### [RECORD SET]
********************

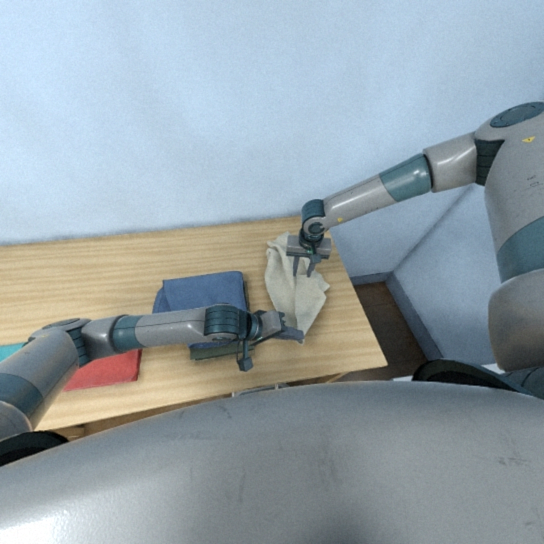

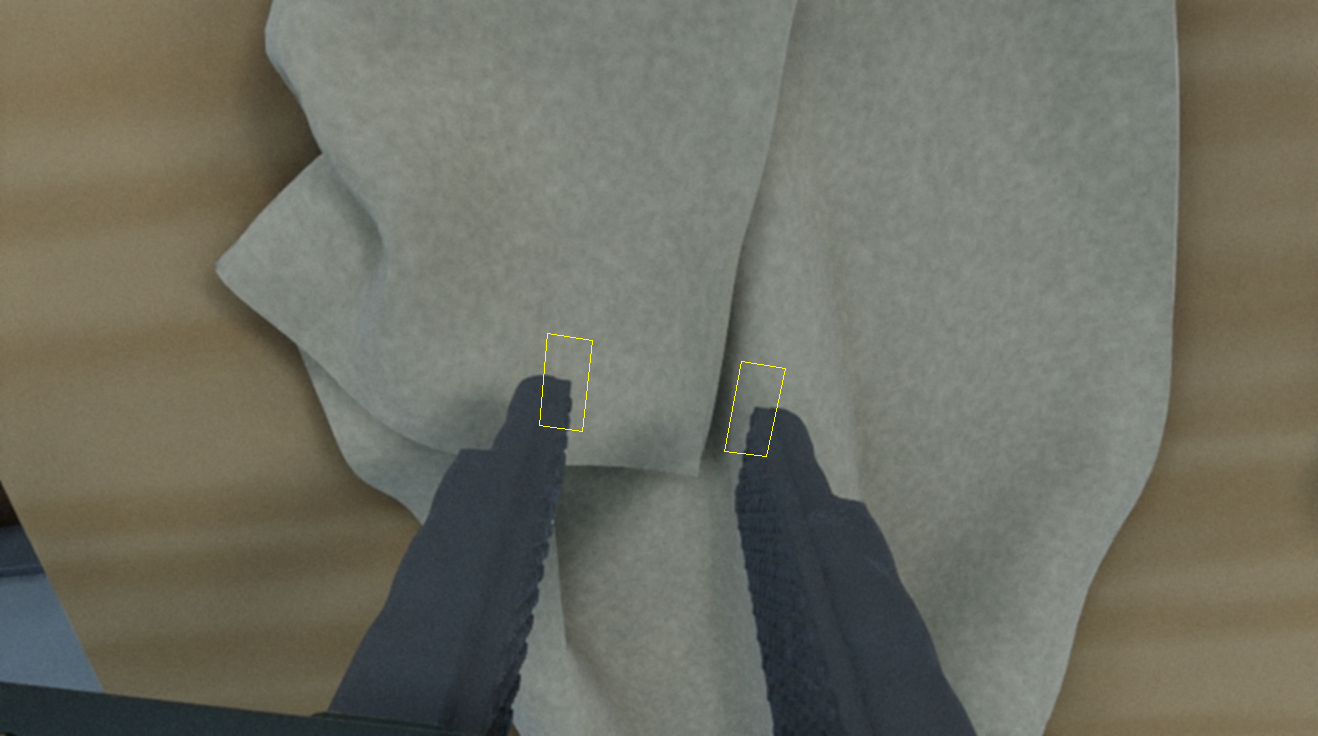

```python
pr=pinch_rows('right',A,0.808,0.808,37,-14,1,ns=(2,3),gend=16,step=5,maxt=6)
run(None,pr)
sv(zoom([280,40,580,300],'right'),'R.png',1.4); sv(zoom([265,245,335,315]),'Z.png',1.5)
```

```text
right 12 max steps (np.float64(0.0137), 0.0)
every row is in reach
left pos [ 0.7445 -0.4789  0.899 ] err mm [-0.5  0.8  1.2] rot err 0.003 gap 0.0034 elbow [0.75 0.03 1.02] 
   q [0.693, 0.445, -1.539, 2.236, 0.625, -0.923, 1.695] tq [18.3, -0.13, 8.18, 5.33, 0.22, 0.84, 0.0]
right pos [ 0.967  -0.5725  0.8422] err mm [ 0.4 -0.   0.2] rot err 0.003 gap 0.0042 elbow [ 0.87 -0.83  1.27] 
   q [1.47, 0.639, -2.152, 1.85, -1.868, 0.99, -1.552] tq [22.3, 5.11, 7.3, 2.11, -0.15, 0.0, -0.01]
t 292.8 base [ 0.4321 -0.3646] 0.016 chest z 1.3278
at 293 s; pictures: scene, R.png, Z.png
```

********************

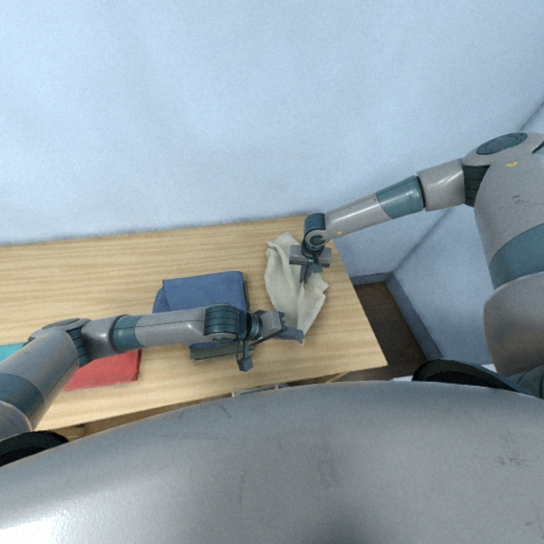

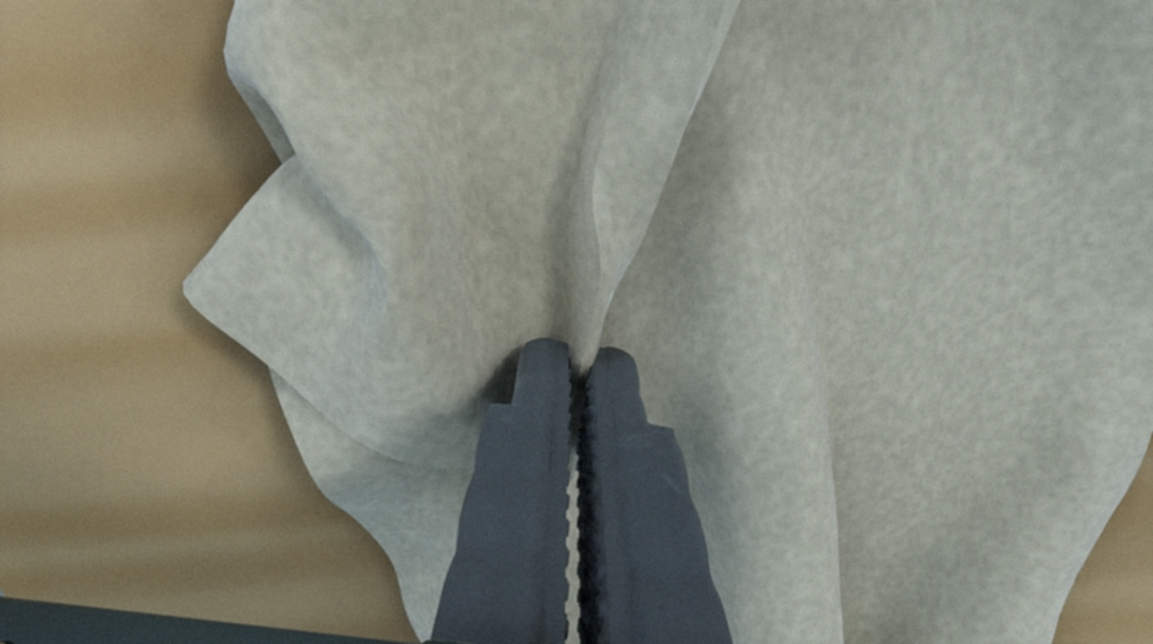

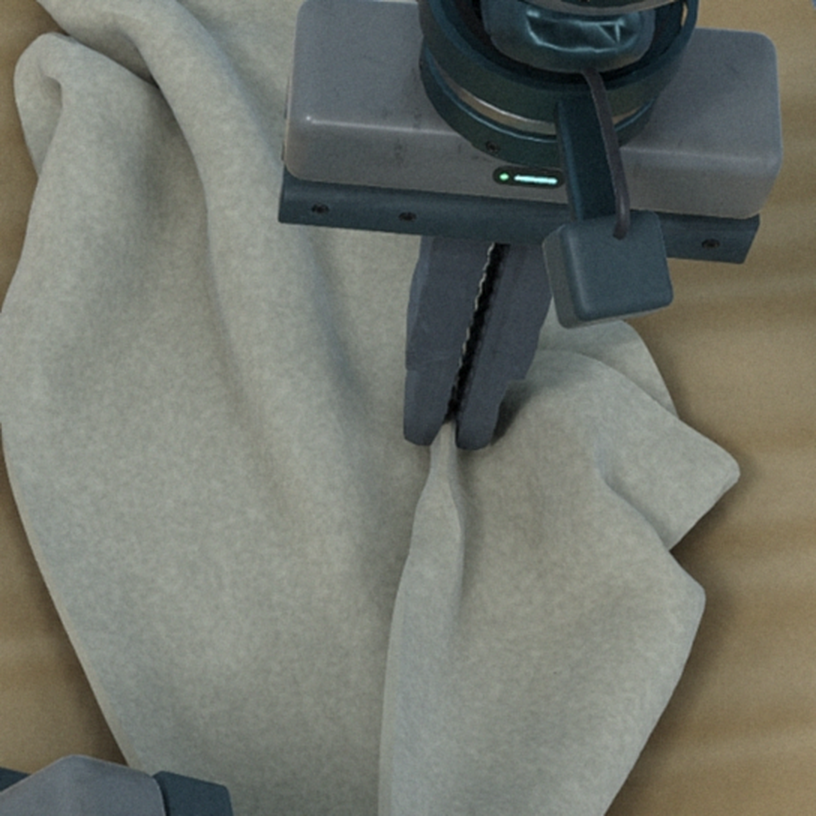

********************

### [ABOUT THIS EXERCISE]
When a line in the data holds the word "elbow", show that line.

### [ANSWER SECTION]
left pos [ 0.7445 -0.4789  0.899 ] err mm [-0.5  0.8  1.2] rot err 0.003 gap 0.0034 elbow [0.75 0.03 1.02] 
right pos [ 0.967  -0.5725  0.8422] err mm [ 0.4 -0.   0.2] rot err 0.003 gap 0.0042 elbow [ 0.87 -0.83  1.27] 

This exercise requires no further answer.